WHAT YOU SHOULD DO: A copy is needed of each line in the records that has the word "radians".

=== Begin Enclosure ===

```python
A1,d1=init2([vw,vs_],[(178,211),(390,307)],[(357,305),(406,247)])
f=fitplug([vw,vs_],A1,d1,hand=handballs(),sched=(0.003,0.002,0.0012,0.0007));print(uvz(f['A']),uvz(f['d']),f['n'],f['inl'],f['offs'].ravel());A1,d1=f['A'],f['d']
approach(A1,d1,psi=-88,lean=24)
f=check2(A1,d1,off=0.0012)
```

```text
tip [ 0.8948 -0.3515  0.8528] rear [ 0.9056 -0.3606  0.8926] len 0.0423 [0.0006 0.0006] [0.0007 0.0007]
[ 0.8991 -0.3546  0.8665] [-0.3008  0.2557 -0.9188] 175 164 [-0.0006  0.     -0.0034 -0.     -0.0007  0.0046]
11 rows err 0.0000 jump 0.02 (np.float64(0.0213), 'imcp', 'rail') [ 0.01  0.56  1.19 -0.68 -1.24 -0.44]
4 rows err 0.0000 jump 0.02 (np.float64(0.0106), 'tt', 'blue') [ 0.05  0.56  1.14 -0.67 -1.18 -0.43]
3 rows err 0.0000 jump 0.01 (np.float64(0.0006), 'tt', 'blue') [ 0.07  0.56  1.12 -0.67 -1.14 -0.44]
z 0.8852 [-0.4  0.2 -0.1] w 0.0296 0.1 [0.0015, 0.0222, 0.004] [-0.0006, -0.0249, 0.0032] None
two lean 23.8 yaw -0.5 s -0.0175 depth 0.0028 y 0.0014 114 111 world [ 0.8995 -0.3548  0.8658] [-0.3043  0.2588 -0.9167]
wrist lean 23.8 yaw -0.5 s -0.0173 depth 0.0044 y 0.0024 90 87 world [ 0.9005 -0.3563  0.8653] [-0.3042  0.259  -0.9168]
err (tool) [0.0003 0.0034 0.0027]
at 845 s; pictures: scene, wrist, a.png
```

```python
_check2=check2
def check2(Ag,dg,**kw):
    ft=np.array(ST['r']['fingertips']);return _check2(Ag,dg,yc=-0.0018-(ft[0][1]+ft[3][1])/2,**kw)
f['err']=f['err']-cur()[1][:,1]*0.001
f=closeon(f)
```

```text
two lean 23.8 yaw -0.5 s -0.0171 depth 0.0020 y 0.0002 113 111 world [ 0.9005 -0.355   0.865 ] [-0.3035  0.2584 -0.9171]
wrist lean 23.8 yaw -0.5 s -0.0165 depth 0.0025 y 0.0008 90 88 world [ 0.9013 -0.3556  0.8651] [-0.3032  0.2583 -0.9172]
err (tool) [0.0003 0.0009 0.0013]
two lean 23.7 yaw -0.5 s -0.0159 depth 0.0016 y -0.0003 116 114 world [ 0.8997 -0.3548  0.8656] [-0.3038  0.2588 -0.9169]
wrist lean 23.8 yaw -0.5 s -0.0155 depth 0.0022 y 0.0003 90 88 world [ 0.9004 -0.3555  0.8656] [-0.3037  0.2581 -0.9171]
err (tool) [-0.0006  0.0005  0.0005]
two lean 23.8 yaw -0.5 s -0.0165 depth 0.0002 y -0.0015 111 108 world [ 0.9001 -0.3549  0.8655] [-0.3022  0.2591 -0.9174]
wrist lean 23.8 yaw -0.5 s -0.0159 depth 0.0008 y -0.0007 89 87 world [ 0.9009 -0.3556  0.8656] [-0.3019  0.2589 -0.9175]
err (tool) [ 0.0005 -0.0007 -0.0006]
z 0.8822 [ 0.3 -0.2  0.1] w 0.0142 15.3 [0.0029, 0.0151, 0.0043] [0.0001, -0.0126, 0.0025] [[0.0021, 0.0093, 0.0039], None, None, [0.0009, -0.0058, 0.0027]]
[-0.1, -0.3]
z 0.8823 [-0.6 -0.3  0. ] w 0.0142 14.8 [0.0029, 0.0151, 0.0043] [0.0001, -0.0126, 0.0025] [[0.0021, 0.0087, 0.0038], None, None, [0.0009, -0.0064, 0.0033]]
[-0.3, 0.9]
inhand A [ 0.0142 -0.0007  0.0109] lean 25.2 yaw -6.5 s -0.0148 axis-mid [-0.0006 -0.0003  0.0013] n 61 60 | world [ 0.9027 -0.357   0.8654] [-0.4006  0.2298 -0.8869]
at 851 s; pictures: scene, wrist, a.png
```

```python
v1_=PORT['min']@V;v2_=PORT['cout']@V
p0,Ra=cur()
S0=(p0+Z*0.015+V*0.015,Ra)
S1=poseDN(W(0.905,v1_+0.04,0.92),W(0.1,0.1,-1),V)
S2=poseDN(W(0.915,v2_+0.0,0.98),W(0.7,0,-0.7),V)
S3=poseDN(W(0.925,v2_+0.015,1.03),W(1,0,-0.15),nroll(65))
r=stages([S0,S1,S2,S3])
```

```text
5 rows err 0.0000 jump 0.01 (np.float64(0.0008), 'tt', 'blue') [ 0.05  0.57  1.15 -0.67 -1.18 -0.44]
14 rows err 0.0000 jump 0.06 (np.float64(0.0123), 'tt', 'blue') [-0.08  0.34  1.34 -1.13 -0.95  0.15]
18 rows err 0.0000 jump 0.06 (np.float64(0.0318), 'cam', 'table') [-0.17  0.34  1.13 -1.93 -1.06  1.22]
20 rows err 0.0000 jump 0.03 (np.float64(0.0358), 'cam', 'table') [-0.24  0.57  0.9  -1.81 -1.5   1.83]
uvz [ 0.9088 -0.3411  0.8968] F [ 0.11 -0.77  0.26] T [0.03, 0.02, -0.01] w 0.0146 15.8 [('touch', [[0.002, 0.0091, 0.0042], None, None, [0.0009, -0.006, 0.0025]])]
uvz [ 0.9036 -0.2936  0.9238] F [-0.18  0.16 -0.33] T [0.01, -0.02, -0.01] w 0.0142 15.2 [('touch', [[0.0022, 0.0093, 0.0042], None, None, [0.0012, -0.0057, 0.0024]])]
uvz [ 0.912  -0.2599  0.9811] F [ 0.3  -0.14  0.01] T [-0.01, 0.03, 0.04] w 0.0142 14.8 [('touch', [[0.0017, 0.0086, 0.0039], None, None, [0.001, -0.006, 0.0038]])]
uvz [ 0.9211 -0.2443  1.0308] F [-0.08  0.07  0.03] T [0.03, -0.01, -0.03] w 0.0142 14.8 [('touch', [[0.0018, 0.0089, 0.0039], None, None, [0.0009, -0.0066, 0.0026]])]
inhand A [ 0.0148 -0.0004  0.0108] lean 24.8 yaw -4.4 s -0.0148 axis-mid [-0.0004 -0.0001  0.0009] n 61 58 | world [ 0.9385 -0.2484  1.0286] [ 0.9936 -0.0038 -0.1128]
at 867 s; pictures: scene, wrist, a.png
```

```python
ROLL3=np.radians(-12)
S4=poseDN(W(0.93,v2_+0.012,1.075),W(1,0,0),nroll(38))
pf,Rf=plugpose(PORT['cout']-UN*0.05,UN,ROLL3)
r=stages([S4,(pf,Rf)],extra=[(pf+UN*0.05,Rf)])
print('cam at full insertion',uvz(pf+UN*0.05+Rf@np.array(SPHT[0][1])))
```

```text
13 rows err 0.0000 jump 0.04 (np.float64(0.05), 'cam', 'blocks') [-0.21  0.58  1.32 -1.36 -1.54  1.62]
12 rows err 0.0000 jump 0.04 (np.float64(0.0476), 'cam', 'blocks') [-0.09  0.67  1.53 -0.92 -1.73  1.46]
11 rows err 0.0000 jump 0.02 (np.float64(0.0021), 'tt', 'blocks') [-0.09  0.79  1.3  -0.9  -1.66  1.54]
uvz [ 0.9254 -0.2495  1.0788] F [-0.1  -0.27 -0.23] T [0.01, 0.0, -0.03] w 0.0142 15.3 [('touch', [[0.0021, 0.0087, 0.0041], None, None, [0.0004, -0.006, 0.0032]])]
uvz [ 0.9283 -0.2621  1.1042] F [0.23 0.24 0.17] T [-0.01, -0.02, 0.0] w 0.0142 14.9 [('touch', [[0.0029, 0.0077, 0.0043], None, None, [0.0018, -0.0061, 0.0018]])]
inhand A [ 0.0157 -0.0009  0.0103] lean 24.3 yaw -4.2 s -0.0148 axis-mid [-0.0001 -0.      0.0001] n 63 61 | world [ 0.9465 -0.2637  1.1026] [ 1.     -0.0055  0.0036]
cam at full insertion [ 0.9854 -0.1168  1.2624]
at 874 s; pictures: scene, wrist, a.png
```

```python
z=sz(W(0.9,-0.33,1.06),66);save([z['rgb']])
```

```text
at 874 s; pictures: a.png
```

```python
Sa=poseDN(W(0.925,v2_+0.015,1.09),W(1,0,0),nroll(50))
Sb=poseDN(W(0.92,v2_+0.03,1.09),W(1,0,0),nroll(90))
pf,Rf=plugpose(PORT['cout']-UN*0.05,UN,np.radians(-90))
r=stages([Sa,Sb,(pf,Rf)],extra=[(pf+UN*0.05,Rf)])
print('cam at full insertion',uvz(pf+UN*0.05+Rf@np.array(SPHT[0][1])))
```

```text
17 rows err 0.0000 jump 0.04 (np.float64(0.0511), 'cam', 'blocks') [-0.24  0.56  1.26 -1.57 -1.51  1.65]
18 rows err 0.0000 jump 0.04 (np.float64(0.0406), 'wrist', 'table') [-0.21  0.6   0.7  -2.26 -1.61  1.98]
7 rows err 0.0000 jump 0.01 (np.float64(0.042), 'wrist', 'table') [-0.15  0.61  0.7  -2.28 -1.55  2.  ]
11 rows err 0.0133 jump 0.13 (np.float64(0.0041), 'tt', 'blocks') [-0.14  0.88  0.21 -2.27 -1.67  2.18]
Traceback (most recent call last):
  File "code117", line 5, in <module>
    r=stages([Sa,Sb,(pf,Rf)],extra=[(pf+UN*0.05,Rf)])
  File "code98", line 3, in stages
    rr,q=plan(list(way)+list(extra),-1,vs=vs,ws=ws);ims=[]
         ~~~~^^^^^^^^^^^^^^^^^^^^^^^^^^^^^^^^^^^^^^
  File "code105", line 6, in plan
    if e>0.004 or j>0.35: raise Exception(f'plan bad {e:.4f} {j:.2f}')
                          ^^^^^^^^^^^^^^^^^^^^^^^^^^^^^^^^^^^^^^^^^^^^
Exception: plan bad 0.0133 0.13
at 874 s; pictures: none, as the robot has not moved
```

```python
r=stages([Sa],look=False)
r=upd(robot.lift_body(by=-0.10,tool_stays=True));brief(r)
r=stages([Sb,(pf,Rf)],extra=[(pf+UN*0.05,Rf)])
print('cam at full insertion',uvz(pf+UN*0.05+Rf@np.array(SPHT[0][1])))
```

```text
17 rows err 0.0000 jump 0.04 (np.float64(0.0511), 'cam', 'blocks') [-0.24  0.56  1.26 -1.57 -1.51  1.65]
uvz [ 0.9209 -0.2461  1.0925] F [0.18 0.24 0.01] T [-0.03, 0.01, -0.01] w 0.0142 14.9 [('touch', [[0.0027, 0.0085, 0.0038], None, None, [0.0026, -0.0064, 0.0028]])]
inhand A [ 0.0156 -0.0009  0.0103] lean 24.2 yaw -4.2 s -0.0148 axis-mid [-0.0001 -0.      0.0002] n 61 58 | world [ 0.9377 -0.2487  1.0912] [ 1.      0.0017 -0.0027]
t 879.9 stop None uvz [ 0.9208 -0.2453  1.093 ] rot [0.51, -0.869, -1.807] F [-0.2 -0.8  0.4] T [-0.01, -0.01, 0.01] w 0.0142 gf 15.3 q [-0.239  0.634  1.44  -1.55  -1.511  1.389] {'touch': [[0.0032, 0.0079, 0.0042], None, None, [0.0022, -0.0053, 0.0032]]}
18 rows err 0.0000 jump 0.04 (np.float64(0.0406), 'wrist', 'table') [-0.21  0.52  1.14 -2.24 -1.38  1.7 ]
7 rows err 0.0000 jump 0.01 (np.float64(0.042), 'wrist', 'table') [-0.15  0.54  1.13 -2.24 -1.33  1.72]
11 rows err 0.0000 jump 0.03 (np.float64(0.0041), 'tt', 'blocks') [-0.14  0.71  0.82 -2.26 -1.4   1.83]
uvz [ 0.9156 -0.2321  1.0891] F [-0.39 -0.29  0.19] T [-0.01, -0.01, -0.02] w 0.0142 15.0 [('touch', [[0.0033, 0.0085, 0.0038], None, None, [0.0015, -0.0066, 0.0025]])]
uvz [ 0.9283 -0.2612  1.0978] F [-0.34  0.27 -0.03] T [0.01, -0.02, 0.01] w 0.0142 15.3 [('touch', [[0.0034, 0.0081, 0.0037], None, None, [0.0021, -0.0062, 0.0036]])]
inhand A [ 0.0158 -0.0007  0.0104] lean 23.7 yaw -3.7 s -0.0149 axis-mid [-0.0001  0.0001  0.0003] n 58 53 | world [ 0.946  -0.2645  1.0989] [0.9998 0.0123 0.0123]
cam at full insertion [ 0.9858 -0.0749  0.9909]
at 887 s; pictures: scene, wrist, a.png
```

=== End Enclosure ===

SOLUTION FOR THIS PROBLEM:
ROLL3=np.radians(-12)
pf,Rf=plugpose(PORT['cout']-UN*0.05,UN,np.radians(-90))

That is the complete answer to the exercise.